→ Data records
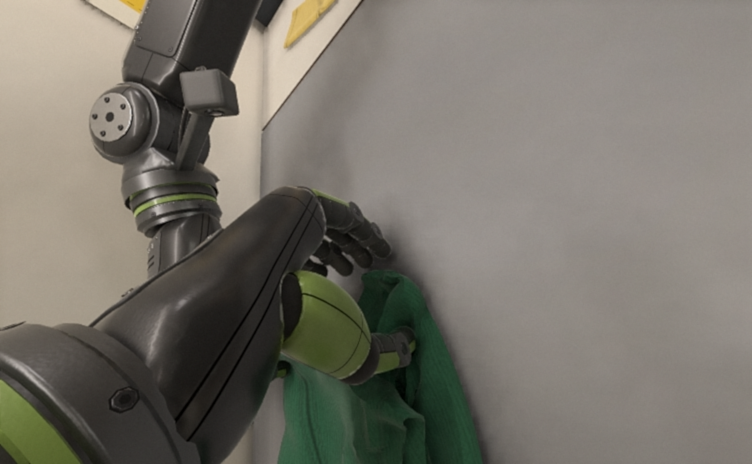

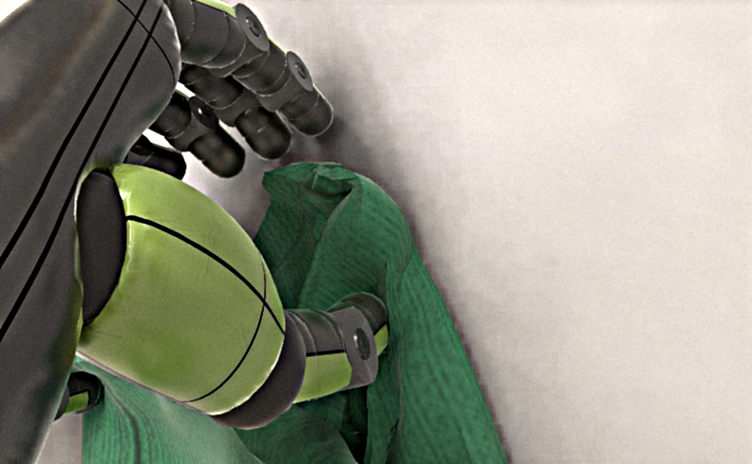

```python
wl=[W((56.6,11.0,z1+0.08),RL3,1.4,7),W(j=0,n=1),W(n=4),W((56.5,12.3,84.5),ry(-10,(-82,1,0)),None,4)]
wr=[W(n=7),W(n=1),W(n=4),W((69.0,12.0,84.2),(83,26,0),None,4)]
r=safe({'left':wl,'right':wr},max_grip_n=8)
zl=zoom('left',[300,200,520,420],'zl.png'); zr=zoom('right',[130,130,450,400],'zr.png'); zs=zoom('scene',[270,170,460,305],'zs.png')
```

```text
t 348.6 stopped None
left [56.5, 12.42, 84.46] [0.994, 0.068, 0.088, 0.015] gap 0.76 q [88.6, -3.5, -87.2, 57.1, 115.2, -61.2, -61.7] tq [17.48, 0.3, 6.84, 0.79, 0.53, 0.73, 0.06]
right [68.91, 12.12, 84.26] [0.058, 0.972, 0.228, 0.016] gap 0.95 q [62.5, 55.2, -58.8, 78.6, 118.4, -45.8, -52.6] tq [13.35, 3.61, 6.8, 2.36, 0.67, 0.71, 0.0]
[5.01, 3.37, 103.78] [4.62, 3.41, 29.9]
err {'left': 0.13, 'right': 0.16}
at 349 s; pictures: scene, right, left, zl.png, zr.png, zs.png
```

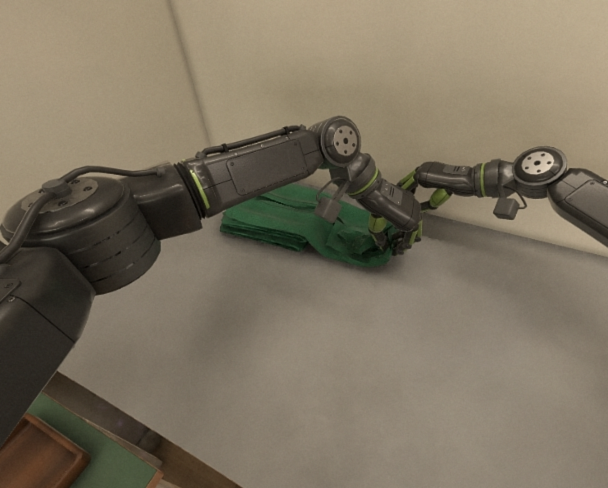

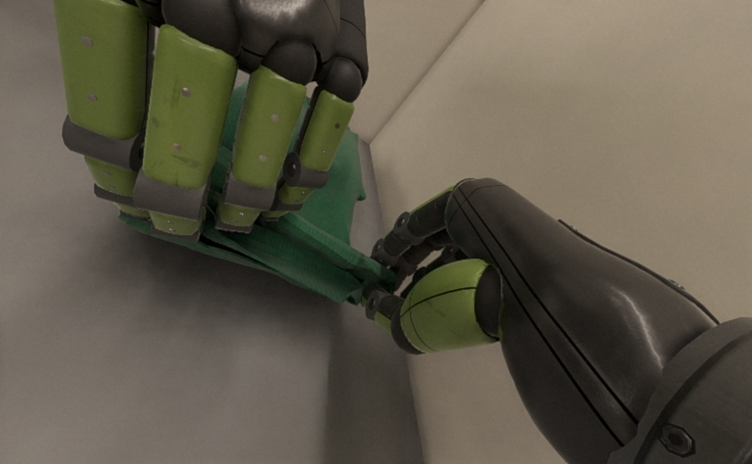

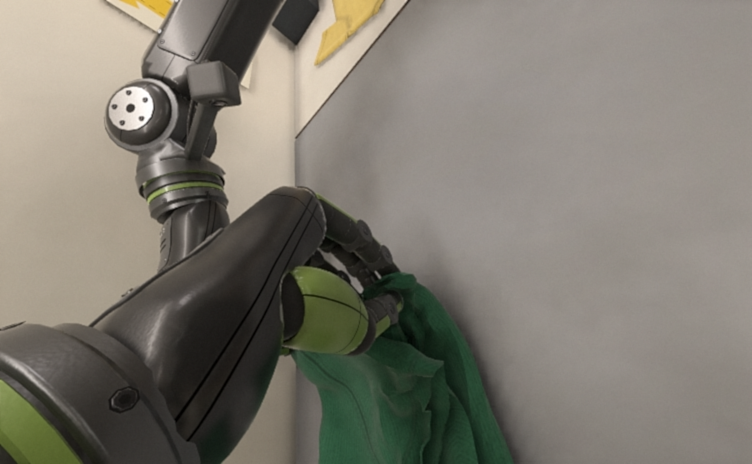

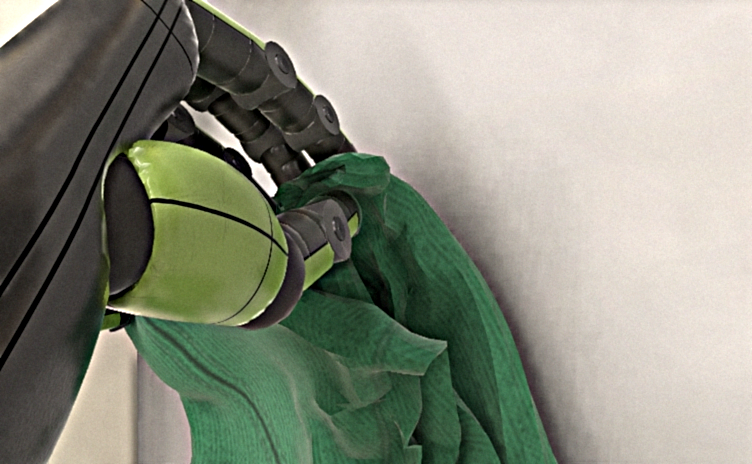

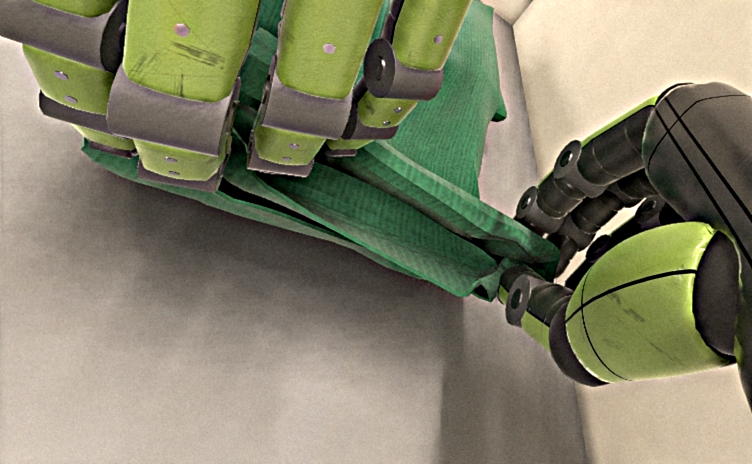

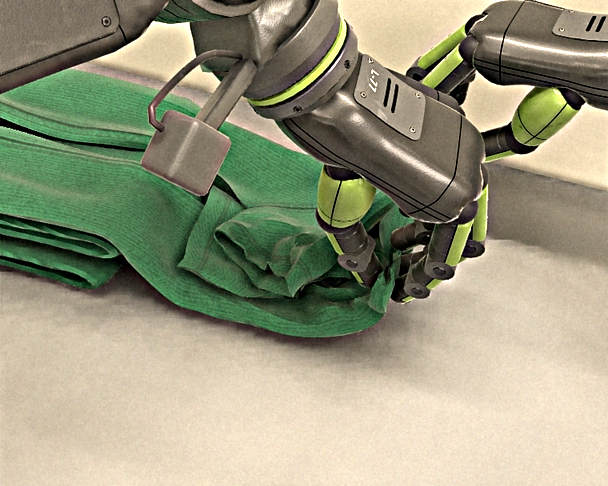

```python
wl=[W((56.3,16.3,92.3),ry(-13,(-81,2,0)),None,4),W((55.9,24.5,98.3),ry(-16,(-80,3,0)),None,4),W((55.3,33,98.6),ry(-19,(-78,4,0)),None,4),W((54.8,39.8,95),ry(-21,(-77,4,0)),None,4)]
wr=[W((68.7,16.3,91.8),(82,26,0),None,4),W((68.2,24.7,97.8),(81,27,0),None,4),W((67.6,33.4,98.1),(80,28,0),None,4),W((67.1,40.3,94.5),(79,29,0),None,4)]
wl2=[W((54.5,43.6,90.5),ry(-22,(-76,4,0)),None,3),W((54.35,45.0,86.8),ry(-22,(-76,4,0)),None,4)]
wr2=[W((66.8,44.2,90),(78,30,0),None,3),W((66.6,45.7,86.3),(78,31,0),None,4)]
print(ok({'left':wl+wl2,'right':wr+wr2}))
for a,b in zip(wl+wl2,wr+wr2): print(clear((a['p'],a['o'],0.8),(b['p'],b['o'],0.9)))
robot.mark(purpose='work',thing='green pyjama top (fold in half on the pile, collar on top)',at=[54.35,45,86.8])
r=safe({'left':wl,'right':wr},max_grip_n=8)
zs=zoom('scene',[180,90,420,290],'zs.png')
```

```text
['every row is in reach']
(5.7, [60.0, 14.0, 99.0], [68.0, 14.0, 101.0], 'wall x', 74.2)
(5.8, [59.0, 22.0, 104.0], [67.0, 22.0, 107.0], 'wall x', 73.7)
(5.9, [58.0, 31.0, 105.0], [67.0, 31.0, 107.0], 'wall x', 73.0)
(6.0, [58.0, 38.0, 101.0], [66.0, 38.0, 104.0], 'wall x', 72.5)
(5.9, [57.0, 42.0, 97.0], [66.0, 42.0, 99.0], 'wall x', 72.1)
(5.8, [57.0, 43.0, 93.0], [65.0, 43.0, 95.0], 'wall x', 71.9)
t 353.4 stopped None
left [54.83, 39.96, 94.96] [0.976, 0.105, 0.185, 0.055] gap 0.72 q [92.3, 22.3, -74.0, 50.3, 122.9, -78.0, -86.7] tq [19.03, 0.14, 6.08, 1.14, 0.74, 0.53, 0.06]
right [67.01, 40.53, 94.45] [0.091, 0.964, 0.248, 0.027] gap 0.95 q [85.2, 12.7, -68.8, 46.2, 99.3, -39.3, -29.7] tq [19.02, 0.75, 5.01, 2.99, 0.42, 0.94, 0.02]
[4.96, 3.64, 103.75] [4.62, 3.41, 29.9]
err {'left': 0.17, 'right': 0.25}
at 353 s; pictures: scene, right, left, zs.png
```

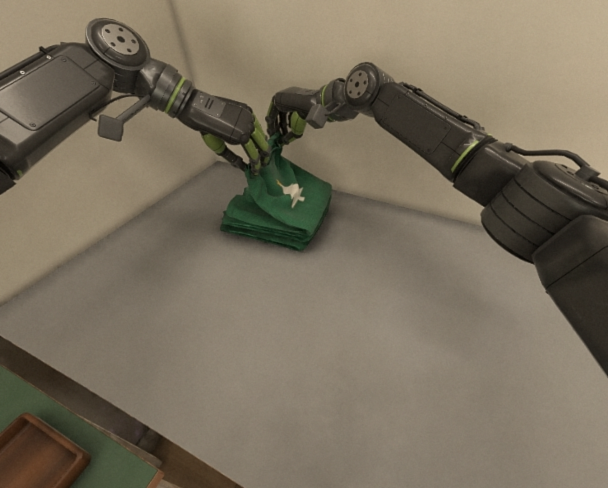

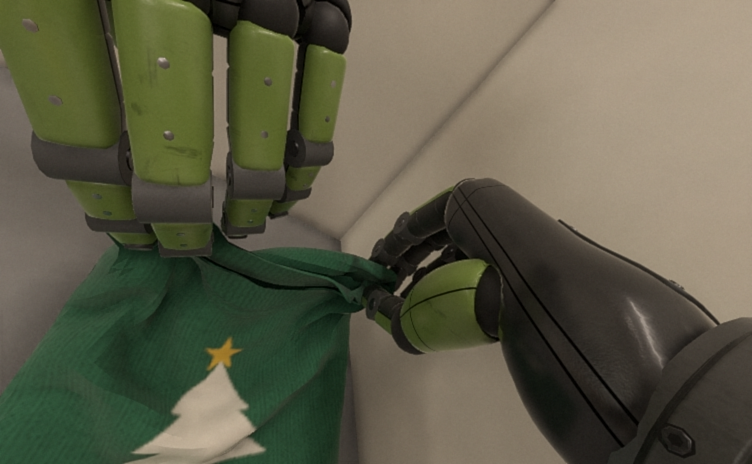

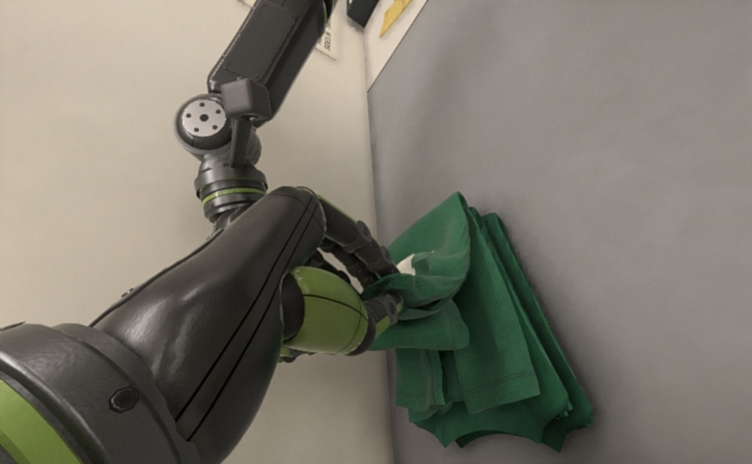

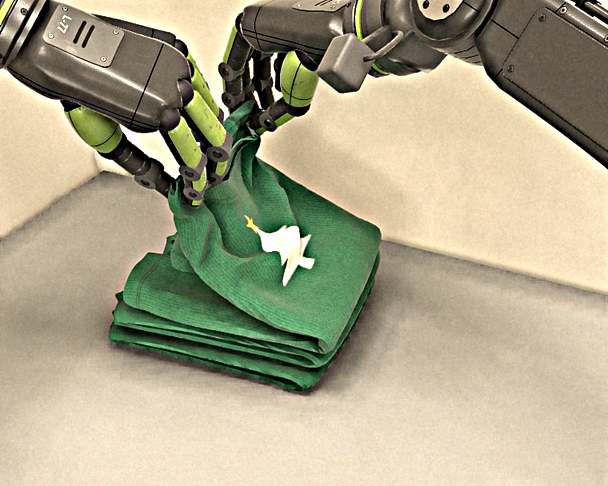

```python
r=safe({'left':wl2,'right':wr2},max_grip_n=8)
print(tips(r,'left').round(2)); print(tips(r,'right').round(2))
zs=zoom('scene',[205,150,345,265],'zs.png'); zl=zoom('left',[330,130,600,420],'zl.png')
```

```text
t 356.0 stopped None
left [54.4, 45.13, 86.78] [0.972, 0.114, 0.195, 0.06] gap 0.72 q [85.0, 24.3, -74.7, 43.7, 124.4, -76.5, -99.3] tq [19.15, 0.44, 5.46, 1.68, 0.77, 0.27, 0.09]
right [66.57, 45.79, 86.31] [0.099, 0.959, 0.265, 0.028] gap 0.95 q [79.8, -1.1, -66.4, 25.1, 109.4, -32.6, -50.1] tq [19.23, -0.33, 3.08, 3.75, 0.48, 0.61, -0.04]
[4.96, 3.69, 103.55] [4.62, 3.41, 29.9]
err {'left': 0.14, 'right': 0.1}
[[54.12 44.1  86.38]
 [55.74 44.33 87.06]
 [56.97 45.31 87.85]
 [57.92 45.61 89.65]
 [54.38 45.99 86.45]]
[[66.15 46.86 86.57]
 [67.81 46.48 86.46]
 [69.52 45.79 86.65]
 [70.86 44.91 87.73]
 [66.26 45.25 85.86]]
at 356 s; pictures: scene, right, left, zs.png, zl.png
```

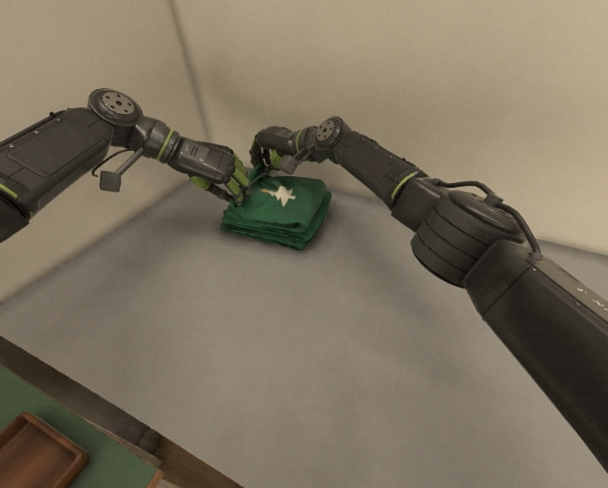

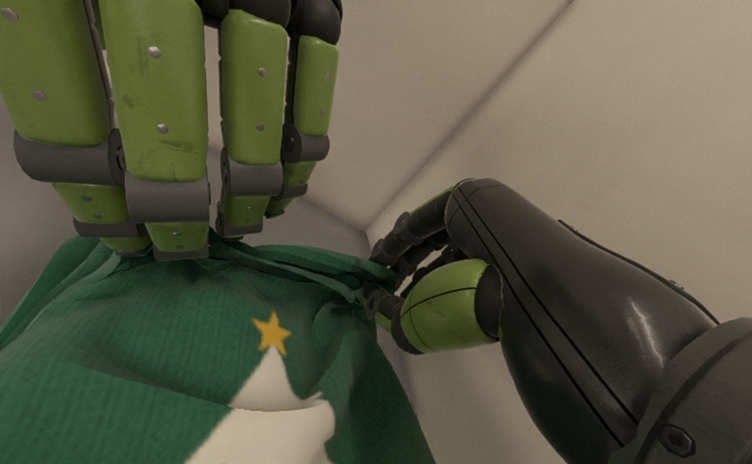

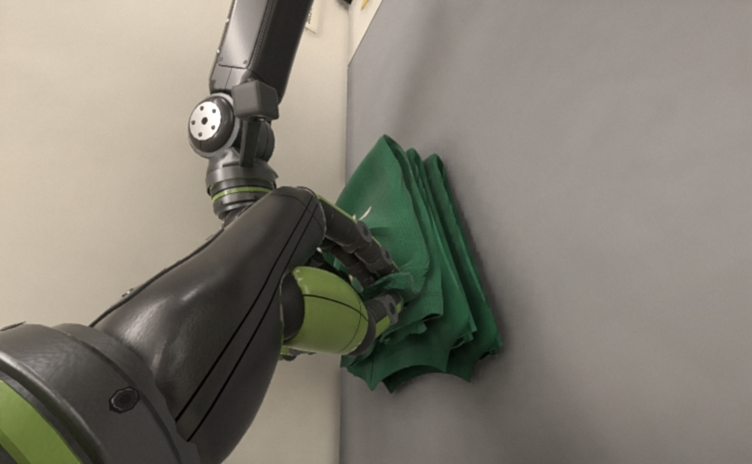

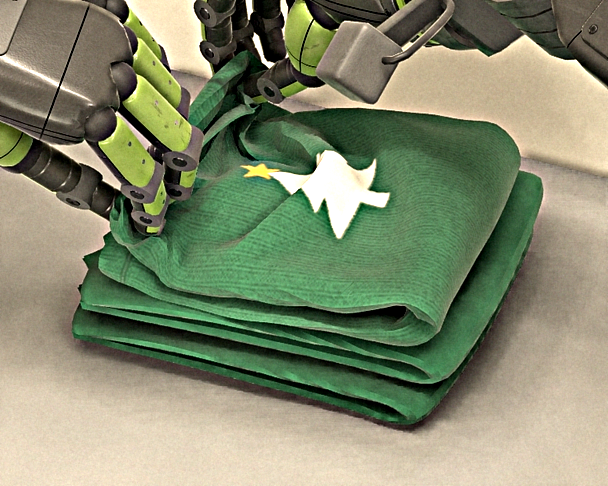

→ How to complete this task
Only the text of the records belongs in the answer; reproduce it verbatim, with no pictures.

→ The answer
```python
wl=[W((56.6,11.0,z1+0.08),RL3,1.4,7),W(j=0,n=1),W(n=4),W((56.5,12.3,84.5),ry(-10,(-82,1,0)),None,4)]
wr=[W(n=7),W(n=1),W(n=4),W((69.0,12.0,84.2),(83,26,0),None,4)]
r=safe({'left':wl,'right':wr},max_grip_n=8)
zl=zoom('left',[300,200,520,420],'zl.png'); zr=zoom('right',[130,130,450,400],'zr.png'); zs=zoom('scene',[270,170,460,305],'zs.png')
```

```text
t 348.6 stopped None
left [56.5, 12.42, 84.46] [0.994, 0.068, 0.088, 0.015] gap 0.76 q [88.6, -3.5, -87.2, 57.1, 115.2, -61.2, -61.7] tq [17.48, 0.3, 6.84, 0.79, 0.53, 0.73, 0.06]
right [68.91, 12.12, 84.26] [0.058, 0.972, 0.228, 0.016] gap 0.95 q [62.5, 55.2, -58.8, 78.6, 118.4, -45.8, -52.6] tq [13.35, 3.61, 6.8, 2.36, 0.67, 0.71, 0.0]
[5.01, 3.37, 103.78] [4.62, 3.41, 29.9]
err {'left': 0.13, 'right': 0.16}
at 349 s; pictures: scene, right, left, zl.png, zr.png, zs.png
```







```python
wl=[W((56.3,16.3,92.3),ry(-13,(-81,2,0)),None,4),W((55.9,24.5,98.3),ry(-16,(-80,3,0)),None,4),W((55.3,33,98.6),ry(-19,(-78,4,0)),None,4),W((54.8,39.8,95),ry(-21,(-77,4,0)),None,4)]
wr=[W((68.7,16.3,91.8),(82,26,0),None,4),W((68.2,24.7,97.8),(81,27,0),None,4),W((67.6,33.4,98.1),(80,28,0),None,4),W((67.1,40.3,94.5),(79,29,0),None,4)]
wl2=[W((54.5,43.6,90.5),ry(-22,(-76,4,0)),None,3),W((54.35,45.0,86.8),ry(-22,(-76,4,0)),None,4)]
wr2=[W((66.8,44.2,90),(78,30,0),None,3),W((66.6,45.7,86.3),(78,31,0),None,4)]
print(ok({'left':wl+wl2,'right':wr+wr2}))
for a,b in zip(wl+wl2,wr+wr2): print(clear((a['p'],a['o'],0.8),(b['p'],b['o'],0.9)))
robot.mark(purpose='work',thing='green pyjama top (fold in half on the pile, collar on top)',at=[54.35,45,86.8])
r=safe({'left':wl,'right':wr},max_grip_n=8)
zs=zoom('scene',[180,90,420,290],'zs.png')
```

```text
['every row is in reach']
(5.7, [60.0, 14.0, 99.0], [68.0, 14.0, 101.0], 'wall x', 74.2)
(5.8, [59.0, 22.0, 104.0], [67.0, 22.0, 107.0], 'wall x', 73.7)
(5.9, [58.0, 31.0, 105.0], [67.0, 31.0, 107.0], 'wall x', 73.0)
(6.0, [58.0, 38.0, 101.0], [66.0, 38.0, 104.0], 'wall x', 72.5)
(5.9, [57.0, 42.0, 97.0], [66.0, 42.0, 99.0], 'wall x', 72.1)
(5.8, [57.0, 43.0, 93.0], [65.0, 43.0, 95.0], 'wall x', 71.9)
t 353.4 stopped None
left [54.83, 39.96, 94.96] [0.976, 0.105, 0.185, 0.055] gap 0.72 q [92.3, 22.3, -74.0, 50.3, 122.9, -78.0, -86.7] tq [19.03, 0.14, 6.08, 1.14, 0.74, 0.53, 0.06]
right [67.01, 40.53, 94.45] [0.091, 0.964, 0.248, 0.027] gap 0.95 q [85.2, 12.7, -68.8, 46.2, 99.3, -39.3, -29.7] tq [19.02, 0.75, 5.01, 2.99, 0.42, 0.94, 0.02]
[4.96, 3.64, 103.75] [4.62, 3.41, 29.9]
err {'left': 0.17, 'right': 0.25}
at 353 s; pictures: scene, right, left, zs.png
```





```python
r=safe({'left':wl2,'right':wr2},max_grip_n=8)
print(tips(r,'left').round(2)); print(tips(r,'right').round(2))
zs=zoom('scene',[205,150,345,265],'zs.png'); zl=zoom('left',[330,130,600,420],'zl.png')
```

```text
t 356.0 stopped None
left [54.4, 45.13, 86.78] [0.972, 0.114, 0.195, 0.06] gap 0.72 q [85.0, 24.3, -74.7, 43.7, 124.4, -76.5, -99.3] tq [19.15, 0.44, 5.46, 1.68, 0.77, 0.27, 0.09]
right [66.57, 45.79, 86.31] [0.099, 0.959, 0.265, 0.028] gap 0.95 q [79.8, -1.1, -66.4, 25.1, 109.4, -32.6, -50.1] tq [19.23, -0.33, 3.08, 3.75, 0.48, 0.61, -0.04]
[4.96, 3.69, 103.55] [4.62, 3.41, 29.9]
err {'left': 0.14, 'right': 0.1}
[[54.12 44.1  86.38]
 [55.74 44.33 87.06]
 [56.97 45.31 87.85]
 [57.92 45.61 89.65]
 [54.38 45.99 86.45]]
[[66.15 46.86 86.57]
 [67.81 46.48 86.46]
 [69.52 45.79 86.65]
 [70.86 44.91 87.73]
 [66.26 45.25 85.86]]
at 356 s; pictures: scene, right, left, zs.png, zl.png
```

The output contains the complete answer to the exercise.